Gideon looked back at the jeep and tried to imagine which way Hannah might have gone if she’d unbuckled herself after the accident and crawled out. She would have been shaken and badly bruised at the very least, probably far more severely injured. The rocks would have seemed much too formidable to climb in that condition. She would have headed toward the beach, perhaps with some idea of walking to a point where she could more easily scale the cliff to the main road. The beach stretched invitingly to the left but twisted into a jumbled maze of rocks and slippery sand to the right. Someone trying to walk away from a serious accident would probably have turned to the left.
That analysis left unanswered the question of what the person or persons in the dark sedan had done. If they had come down the cliff and found the jeep empty they would probably have reasoned much as Gideon had. They certainly had not driven off in search of assistance. That left Gideon with the conclusion that whoever had been driving the sedan had gone in search of Hannah.
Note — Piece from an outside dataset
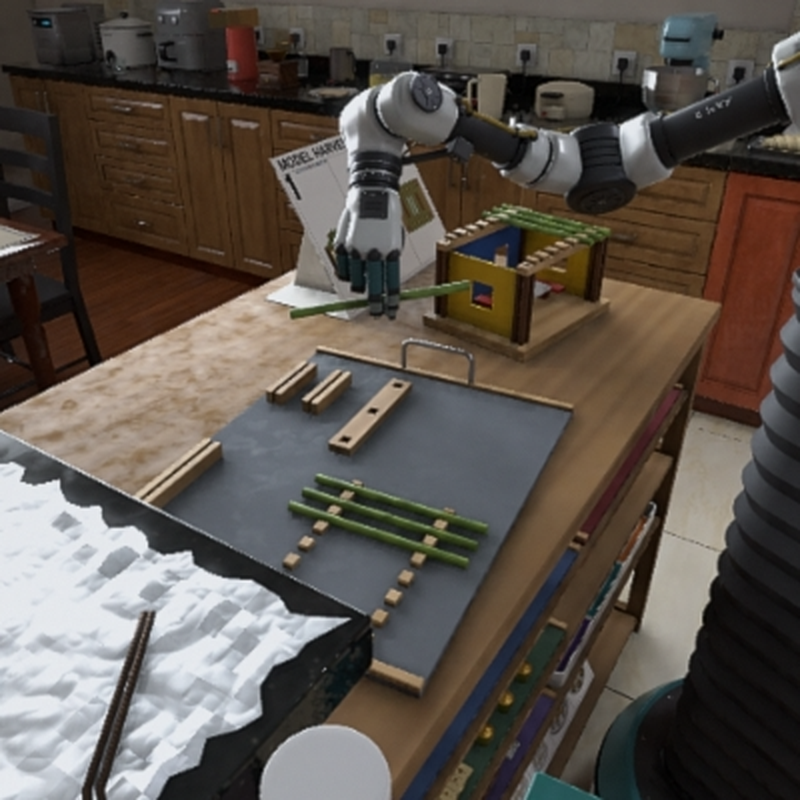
The storm was letting up a little already. A weak moon offered some visibility as the clouds began to disperse. Rain still fell in wind-driven sheets here and there
. There was no point searching in the glove compartment of the jeep for anything so useful as a flashlight. Rental agencies weren’t that thoughtful. In any event there was a chance that a light might be more dangerous than useful. It would advertise his position for several yards. Gideon wasn’t sure he wanted his position advertised. Not until he’d figured out who had been in the dark sedan.
A fierce urgency drove him as he started along the beach in the only direction in which Hannah would have gone if she’d managed to escape the jeep. The waves that broke along the sand glistened with an iridescent whiteness less than a yard from his shoes. Gideon broke into a ground-covering jog. The storm-ruffled sea created enough noise to shield the sound of his footsteps.
Every inch of the way Gideon kept his eyes moving, scanning the open expanse of sandy beach for a dark, huddled form. Surely she couldn’t have gone far. She would be suffering from shock at the very least. In the chancy moonlight and the intermittent rain there were no clues to tell if someone had come this way ahead of him. He could only follow the logical route and hope.
The beach began to narrow. The cliff walls grew closer as Gideon moved along the water’s edge. He was going to run out of sand fairly soon. It looked as if the beach ended in a formidable tumble of rocks at this end just as it had at the other end. If someone else had followed Hannah, he couldn’t be far ahead. Gideon slowed and moved into the deep shadows of the cliff.
He thought again about the photojournalist’s bag lying on the sand. There was another possibility that he didn’t want to contemplate. Once before someone had attempted to drown Hannah. If whoever had followed her down the cliff had found her unconscious or injured in the jeep, it would have been a simple matter to pull her free and drag her into the water to finish the job.